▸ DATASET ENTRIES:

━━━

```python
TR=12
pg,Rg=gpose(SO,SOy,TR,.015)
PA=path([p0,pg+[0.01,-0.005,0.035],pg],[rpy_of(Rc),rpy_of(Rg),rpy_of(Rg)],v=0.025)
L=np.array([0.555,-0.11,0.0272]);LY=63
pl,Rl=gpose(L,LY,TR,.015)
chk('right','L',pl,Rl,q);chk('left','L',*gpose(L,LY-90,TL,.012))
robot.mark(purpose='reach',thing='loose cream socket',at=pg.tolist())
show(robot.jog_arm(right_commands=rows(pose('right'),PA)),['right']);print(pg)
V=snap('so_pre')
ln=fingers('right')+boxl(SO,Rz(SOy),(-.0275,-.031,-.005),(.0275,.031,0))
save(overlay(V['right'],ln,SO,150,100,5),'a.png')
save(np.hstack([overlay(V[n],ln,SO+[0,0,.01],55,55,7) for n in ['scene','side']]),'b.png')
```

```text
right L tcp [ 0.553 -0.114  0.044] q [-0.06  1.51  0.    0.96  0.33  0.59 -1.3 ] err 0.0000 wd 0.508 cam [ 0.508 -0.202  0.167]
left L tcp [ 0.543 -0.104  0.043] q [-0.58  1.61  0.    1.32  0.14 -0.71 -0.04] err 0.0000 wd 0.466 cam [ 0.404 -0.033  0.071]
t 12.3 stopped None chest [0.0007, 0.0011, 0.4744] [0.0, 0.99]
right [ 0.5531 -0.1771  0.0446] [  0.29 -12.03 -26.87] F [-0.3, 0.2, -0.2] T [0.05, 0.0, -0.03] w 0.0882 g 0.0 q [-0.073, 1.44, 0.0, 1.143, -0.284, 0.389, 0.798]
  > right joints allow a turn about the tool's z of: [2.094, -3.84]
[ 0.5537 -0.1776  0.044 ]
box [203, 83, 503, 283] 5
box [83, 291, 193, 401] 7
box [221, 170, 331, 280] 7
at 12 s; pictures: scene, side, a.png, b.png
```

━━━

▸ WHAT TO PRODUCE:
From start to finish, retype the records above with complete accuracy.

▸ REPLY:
```python
TR=12
pg,Rg=gpose(SO,SOy,TR,.015)
PA=path([p0,pg+[0.01,-0.005,0.035],pg],[rpy_of(Rc),rpy_of(Rg),rpy_of(Rg)],v=0.025)
L=np.array([0.555,-0.11,0.0272]);LY=63
pl,Rl=gpose(L,LY,TR,.015)
chk('right','L',pl,Rl,q);chk('left','L',*gpose(L,LY-90,TL,.012))
robot.mark(purpose='reach',thing='loose cream socket',at=pg.tolist())
show(robot.jog_arm(right_commands=rows(pose('right'),PA)),['right']);print(pg)
V=snap('so_pre')
ln=fingers('right')+boxl(SO,Rz(SOy),(-.0275,-.031,-.005),(.0275,.031,0))
save(overlay(V['right'],ln,SO,150,100,5),'a.png')
save(np.hstack([overlay(V[n],ln,SO+[0,0,.01],55,55,7) for n in ['scene','side']]),'b.png')
```

```text
right L tcp [ 0.553 -0.114  0.044] q [-0.06  1.51  0.    0.96  0.33  0.59 -1.3 ] err 0.0000 wd 0.508 cam [ 0.508 -0.202  0.167]
left L tcp [ 0.543 -0.104  0.043] q [-0.58  1.61  0.    1.32  0.14 -0.71 -0.04] err 0.0000 wd 0.466 cam [ 0.404 -0.033  0.071]
t 12.3 stopped None chest [0.0007, 0.0011, 0.4744] [0.0, 0.99]
right [ 0.5531 -0.1771  0.0446] [  0.29 -12.03 -26.87] F [-0.3, 0.2, -0.2] T [0.05, 0.0, -0.03] w 0.0882 g 0.0 q [-0.073, 1.44, 0.0, 1.143, -0.284, 0.389, 0.798]
  > right joints allow a turn about the tool's z of: [2.094, -3.84]
[ 0.5537 -0.1776  0.044 ]
box [203, 83, 503, 283] 5
box [83, 291, 193, 401] 7
box [221, 170, 331, 280] 7
at 12 s; pictures: scene, side, a.png, b.png
```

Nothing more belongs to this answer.